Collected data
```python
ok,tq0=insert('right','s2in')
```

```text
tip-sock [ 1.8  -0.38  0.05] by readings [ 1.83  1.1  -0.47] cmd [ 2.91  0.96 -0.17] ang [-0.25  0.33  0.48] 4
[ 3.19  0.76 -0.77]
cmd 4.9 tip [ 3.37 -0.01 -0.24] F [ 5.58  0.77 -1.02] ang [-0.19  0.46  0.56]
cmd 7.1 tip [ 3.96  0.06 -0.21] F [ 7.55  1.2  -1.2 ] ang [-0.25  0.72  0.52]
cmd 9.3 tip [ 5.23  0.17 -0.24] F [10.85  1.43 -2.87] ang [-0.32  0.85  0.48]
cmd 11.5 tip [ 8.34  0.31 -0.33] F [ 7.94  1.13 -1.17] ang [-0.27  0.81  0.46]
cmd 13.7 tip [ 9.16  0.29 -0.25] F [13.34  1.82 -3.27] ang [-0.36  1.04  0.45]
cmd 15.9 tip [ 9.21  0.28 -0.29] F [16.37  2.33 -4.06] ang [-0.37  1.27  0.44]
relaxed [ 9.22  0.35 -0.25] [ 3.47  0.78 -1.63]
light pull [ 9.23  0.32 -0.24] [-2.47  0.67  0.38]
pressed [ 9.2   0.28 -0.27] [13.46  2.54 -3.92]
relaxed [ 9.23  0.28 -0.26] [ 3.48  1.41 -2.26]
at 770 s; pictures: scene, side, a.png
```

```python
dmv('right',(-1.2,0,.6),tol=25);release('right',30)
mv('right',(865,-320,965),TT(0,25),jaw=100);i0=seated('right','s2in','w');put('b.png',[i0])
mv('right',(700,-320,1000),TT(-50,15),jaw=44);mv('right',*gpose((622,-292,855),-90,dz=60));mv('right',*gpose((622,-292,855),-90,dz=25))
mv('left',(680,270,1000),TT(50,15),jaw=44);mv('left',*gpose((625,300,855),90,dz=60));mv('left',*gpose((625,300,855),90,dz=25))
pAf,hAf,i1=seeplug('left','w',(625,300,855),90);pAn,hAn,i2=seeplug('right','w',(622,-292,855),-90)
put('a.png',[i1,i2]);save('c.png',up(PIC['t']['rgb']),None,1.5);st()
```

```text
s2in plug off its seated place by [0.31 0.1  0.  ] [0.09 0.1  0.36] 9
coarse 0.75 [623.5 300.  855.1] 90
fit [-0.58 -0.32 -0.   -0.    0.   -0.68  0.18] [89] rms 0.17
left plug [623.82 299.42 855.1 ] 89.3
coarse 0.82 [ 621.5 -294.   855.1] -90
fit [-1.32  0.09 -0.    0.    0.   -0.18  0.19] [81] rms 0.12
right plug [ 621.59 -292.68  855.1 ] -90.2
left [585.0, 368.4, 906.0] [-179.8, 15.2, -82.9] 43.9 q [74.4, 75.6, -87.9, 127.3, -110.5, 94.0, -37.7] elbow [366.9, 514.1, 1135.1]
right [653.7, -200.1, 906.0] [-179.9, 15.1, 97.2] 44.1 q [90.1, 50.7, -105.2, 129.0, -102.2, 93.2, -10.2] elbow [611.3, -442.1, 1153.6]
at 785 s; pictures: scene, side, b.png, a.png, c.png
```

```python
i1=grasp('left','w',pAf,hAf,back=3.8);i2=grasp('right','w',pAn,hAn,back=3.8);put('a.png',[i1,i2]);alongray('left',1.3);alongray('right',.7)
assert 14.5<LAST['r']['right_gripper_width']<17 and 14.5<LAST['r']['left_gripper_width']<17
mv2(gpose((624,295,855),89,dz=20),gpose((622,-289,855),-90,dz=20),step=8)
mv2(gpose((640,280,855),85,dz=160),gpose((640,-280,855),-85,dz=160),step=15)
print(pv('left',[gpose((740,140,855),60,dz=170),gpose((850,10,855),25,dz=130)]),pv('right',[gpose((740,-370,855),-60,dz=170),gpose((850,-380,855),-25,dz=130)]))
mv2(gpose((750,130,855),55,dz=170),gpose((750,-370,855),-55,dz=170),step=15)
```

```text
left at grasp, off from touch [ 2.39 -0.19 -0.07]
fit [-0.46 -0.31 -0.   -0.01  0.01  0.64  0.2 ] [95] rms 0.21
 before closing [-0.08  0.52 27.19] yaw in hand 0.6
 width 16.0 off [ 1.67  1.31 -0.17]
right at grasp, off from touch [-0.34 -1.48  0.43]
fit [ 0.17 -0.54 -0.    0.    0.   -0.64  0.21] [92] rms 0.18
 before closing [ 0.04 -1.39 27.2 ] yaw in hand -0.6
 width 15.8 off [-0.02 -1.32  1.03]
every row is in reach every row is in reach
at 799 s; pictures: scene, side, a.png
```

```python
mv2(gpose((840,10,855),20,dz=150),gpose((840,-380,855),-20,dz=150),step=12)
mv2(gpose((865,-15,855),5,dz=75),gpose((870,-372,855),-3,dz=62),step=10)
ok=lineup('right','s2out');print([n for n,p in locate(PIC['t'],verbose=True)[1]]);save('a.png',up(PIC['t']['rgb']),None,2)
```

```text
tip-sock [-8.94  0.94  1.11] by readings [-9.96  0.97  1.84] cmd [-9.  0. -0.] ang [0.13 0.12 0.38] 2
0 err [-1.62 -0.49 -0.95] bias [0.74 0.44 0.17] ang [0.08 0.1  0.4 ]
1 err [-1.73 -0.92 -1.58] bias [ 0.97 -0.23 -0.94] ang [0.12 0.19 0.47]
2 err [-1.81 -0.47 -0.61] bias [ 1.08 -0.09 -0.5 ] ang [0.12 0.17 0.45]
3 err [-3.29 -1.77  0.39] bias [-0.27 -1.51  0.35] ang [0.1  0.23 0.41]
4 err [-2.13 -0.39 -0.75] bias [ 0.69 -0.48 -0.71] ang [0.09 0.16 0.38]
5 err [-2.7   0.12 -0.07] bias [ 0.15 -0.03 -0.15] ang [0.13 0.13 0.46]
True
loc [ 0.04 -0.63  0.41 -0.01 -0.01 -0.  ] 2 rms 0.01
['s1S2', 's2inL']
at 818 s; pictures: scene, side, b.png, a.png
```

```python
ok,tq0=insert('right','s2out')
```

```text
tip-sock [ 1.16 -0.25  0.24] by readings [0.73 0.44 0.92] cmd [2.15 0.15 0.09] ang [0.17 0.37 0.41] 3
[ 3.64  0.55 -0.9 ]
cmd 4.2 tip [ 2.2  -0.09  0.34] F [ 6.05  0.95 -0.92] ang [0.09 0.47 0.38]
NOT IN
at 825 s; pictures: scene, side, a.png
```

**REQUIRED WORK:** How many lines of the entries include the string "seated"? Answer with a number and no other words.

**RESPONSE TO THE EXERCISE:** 2